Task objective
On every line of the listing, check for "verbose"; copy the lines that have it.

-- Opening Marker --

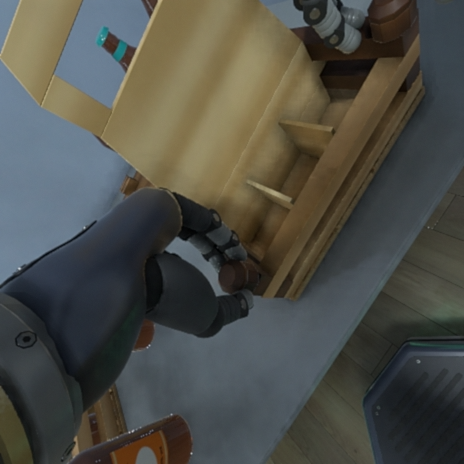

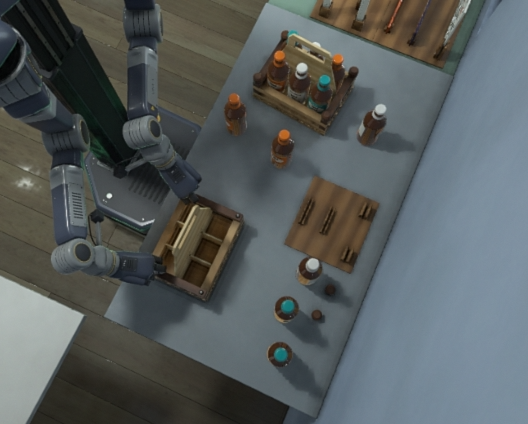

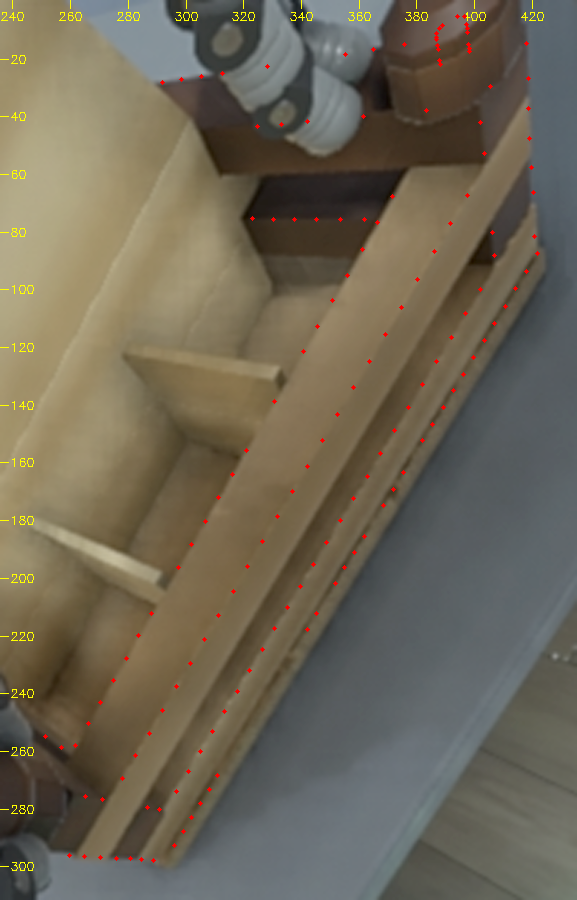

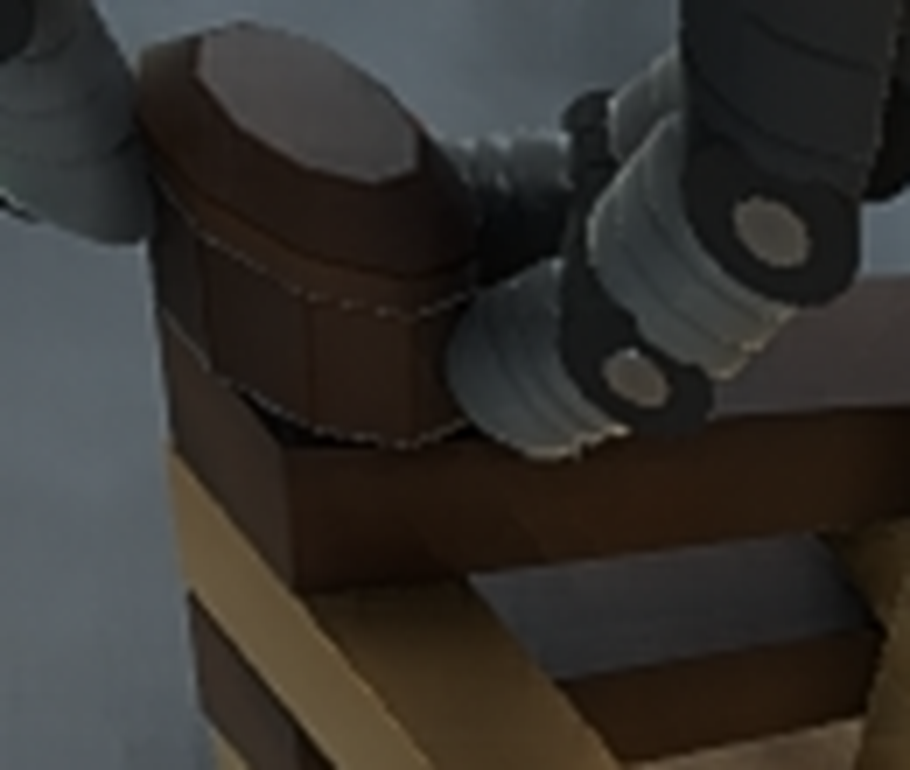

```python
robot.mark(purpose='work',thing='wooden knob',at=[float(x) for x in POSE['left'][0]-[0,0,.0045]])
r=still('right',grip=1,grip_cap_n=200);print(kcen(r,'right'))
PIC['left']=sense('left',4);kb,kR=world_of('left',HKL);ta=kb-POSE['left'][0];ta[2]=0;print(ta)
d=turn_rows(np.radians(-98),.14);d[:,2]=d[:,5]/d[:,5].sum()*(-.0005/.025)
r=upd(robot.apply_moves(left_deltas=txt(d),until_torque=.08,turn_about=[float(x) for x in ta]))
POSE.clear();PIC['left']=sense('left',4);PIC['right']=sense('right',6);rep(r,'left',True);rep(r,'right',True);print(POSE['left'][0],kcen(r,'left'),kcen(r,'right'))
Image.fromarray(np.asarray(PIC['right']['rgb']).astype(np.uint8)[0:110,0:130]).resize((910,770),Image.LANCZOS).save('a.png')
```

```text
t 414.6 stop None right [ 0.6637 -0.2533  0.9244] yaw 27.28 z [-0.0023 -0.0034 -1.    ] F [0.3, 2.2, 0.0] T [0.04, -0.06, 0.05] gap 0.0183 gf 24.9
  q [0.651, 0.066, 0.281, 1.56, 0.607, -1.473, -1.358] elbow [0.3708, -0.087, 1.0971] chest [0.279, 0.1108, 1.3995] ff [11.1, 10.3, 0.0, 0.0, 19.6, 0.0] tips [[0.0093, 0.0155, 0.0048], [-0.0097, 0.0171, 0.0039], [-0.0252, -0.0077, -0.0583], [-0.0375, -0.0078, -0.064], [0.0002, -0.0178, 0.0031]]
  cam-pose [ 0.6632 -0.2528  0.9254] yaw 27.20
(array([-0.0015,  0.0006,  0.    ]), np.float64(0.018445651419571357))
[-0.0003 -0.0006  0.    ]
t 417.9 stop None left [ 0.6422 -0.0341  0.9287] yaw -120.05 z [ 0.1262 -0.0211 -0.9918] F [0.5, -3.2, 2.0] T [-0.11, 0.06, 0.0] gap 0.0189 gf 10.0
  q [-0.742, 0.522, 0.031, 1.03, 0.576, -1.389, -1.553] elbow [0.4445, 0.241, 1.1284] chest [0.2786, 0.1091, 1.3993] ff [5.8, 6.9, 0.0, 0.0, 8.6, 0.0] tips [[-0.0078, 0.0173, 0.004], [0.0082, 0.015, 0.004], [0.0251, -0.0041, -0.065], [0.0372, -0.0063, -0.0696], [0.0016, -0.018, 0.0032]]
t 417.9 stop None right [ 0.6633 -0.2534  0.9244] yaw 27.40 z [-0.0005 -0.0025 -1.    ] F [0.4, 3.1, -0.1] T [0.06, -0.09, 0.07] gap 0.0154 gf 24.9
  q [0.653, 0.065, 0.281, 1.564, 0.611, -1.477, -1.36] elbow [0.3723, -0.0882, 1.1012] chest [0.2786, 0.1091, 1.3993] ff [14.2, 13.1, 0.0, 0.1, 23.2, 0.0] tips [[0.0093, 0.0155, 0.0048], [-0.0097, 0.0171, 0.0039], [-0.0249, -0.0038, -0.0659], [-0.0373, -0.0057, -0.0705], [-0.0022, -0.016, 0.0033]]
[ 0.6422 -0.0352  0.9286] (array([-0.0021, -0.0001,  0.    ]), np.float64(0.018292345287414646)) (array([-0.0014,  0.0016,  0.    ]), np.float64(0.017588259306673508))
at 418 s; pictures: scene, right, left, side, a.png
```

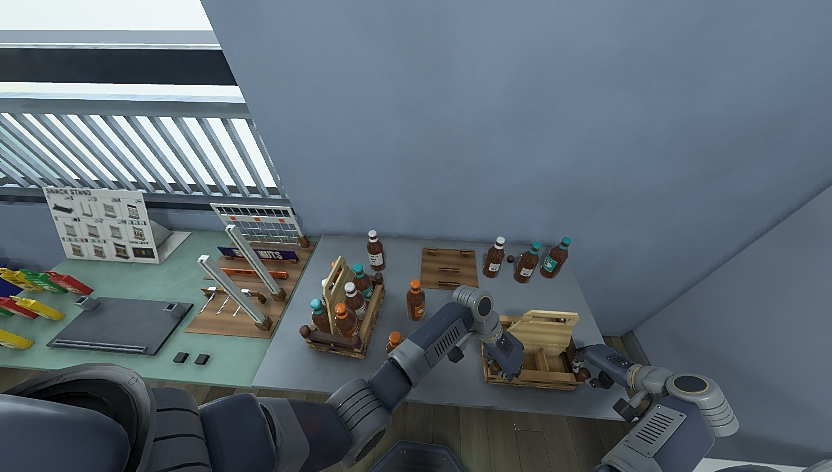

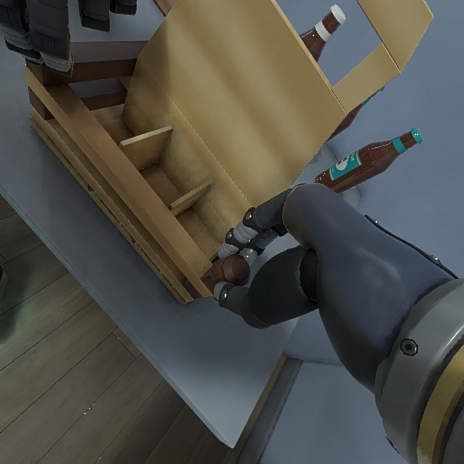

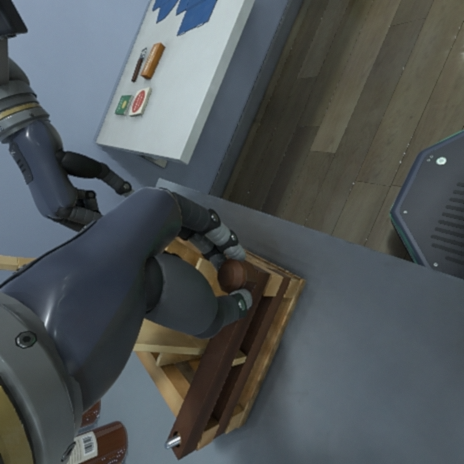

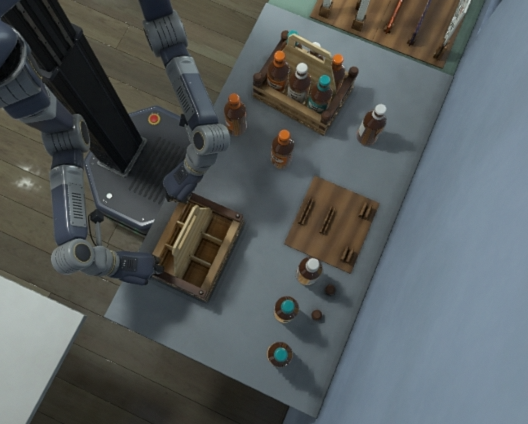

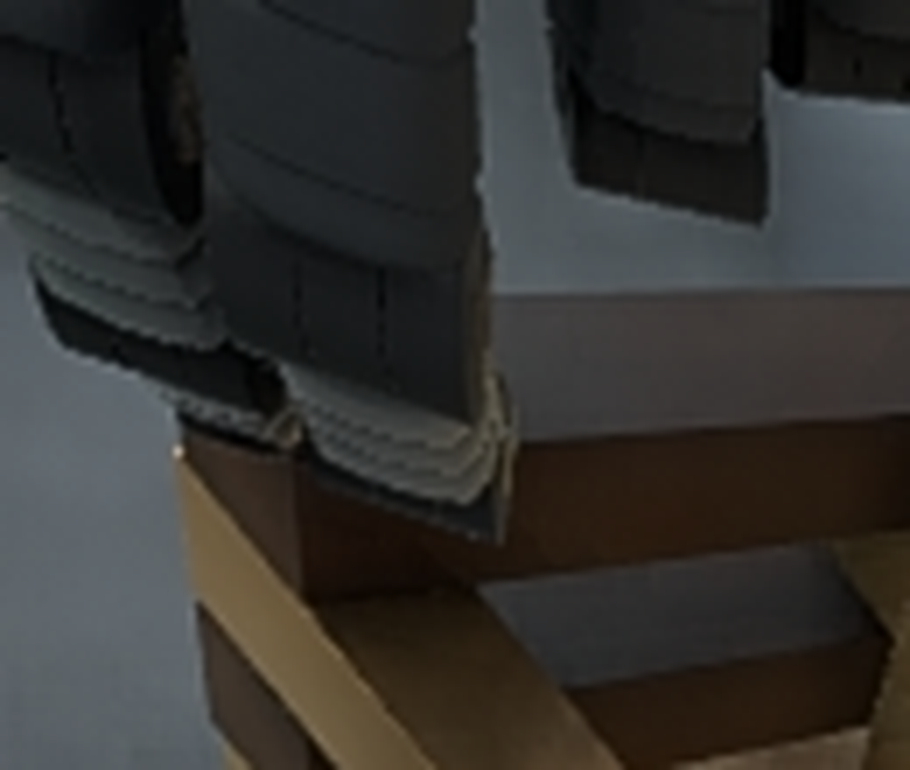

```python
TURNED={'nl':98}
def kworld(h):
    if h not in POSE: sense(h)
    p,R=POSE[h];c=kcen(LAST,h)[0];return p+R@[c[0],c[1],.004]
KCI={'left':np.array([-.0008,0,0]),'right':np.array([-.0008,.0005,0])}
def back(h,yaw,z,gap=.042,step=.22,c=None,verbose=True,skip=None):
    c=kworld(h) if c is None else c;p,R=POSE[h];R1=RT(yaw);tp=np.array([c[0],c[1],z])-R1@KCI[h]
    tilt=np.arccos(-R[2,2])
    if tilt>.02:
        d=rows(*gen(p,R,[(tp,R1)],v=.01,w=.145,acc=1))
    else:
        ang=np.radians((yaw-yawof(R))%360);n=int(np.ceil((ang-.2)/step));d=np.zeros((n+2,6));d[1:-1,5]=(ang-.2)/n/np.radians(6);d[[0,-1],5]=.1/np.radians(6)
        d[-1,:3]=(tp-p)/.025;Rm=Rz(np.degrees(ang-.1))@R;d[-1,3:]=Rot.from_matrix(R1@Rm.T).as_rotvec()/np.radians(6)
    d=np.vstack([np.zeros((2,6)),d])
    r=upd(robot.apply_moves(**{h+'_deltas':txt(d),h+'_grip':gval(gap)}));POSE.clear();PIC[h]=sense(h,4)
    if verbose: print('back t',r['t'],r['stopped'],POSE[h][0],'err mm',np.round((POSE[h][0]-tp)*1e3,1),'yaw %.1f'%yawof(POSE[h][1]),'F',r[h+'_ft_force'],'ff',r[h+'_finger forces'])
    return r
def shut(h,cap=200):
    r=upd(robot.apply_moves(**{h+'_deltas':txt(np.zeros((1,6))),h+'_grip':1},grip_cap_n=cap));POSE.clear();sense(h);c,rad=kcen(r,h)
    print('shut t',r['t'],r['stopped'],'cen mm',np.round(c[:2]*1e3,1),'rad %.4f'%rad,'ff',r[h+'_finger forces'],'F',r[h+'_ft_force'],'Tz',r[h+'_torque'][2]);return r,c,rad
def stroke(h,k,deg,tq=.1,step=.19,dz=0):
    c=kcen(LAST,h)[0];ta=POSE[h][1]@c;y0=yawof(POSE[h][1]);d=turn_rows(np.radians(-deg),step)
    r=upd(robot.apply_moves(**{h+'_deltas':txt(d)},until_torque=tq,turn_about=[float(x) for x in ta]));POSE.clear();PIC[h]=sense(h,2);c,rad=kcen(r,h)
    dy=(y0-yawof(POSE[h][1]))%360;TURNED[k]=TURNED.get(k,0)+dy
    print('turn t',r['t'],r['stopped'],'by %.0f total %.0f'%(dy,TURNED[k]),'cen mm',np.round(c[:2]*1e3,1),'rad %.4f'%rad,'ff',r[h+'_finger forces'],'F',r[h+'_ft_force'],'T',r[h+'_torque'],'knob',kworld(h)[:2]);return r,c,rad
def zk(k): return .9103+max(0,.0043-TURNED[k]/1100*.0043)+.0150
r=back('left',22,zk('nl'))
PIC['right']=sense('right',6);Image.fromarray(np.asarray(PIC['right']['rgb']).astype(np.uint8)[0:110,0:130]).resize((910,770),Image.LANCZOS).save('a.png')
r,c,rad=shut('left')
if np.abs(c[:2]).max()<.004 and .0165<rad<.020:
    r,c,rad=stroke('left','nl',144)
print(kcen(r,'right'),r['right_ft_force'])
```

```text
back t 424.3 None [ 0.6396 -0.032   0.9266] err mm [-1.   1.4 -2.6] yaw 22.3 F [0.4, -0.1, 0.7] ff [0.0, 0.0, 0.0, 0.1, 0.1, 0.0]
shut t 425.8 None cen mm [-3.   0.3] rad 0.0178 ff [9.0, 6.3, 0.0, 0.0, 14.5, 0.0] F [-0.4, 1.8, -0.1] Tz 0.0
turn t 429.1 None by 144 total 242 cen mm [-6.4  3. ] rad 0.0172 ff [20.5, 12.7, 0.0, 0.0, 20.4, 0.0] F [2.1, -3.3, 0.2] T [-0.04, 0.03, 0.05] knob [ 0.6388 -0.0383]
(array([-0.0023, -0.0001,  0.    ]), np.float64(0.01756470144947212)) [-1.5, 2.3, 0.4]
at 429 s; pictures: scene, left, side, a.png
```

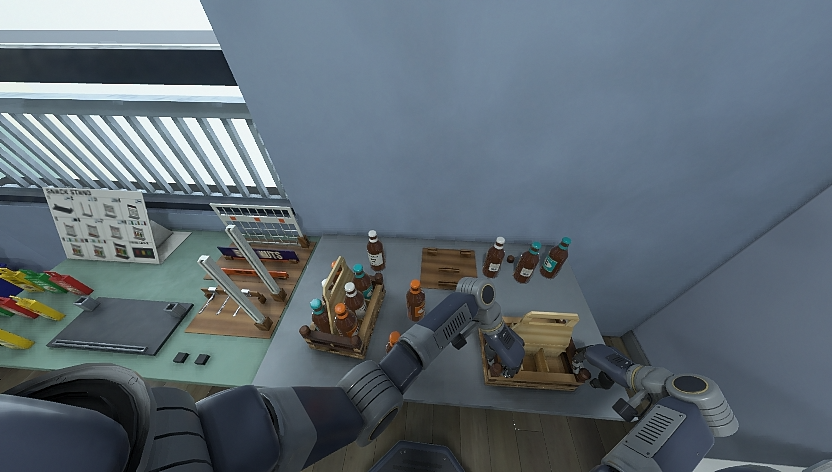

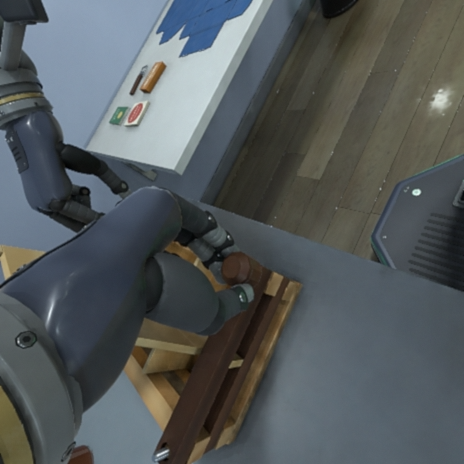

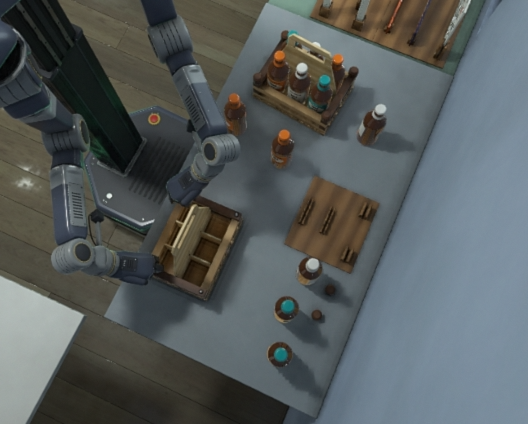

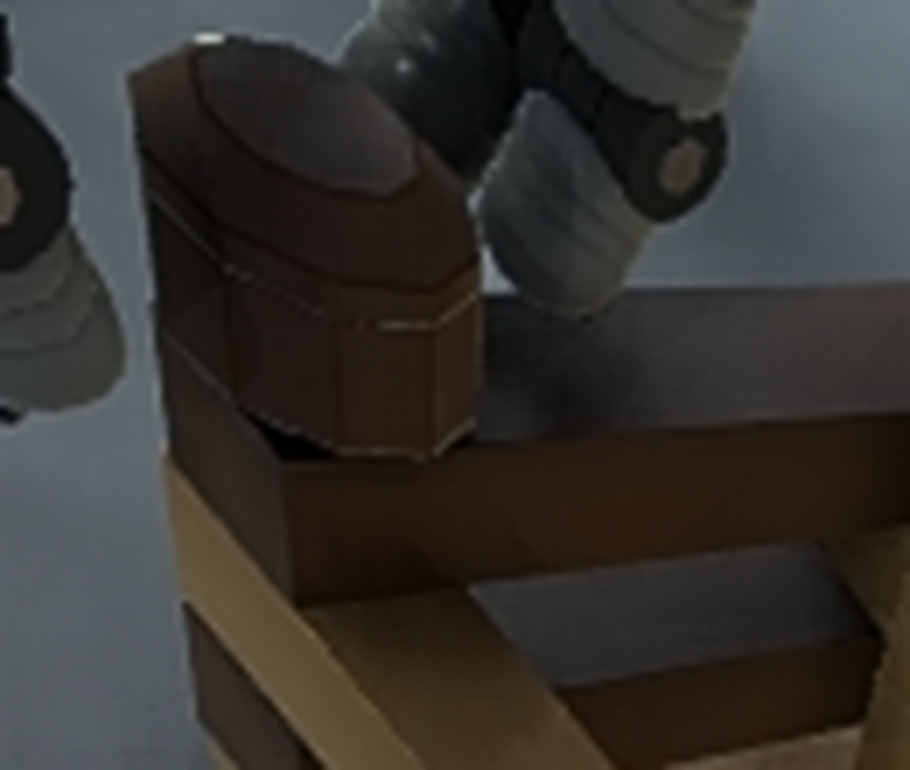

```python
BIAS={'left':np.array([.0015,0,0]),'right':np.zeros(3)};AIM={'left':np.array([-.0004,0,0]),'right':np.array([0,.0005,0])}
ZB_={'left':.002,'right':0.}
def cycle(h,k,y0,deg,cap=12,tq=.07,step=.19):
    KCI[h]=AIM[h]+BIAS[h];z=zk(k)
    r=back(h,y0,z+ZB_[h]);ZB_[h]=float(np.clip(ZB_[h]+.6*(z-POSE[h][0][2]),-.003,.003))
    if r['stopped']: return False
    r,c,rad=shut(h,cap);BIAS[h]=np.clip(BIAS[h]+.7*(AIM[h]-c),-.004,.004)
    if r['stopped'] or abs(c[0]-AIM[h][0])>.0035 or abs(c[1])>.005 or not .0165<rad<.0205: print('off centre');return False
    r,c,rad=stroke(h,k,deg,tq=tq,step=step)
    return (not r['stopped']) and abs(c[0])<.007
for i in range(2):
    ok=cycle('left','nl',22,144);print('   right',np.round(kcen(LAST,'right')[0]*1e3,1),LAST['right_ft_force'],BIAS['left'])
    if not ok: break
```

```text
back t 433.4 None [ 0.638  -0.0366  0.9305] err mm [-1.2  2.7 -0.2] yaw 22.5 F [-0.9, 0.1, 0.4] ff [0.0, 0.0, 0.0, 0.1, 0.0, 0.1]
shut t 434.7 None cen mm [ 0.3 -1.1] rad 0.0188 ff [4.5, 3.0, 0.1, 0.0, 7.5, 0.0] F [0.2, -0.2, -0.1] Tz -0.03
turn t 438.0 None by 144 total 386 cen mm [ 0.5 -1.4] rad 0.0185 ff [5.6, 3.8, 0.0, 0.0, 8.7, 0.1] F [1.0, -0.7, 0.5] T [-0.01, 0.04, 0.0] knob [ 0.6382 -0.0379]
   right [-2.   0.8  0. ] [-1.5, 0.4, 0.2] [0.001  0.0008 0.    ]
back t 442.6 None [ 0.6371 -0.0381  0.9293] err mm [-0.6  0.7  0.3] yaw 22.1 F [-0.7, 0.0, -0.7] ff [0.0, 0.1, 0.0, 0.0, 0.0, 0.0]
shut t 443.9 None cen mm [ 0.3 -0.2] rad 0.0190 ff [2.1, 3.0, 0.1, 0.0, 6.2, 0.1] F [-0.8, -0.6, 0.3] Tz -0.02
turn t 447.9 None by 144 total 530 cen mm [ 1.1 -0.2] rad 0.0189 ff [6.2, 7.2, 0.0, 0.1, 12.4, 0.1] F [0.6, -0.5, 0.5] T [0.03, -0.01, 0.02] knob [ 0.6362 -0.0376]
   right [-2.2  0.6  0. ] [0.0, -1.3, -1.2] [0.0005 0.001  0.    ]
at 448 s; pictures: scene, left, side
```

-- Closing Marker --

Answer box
def back(h,yaw,z,gap=.042,step=.22,c=None,verbose=True,skip=None):
    if verbose: print('back t',r['t'],r['stopped'],POSE[h][0],'err mm',np.round((POSE[h][0]-tp)*1e3,1),'yaw %.1f'%yawof(POSE[h][1]),'F',r[h+'_ft_force'],'ff',r[h+'_finger forces'])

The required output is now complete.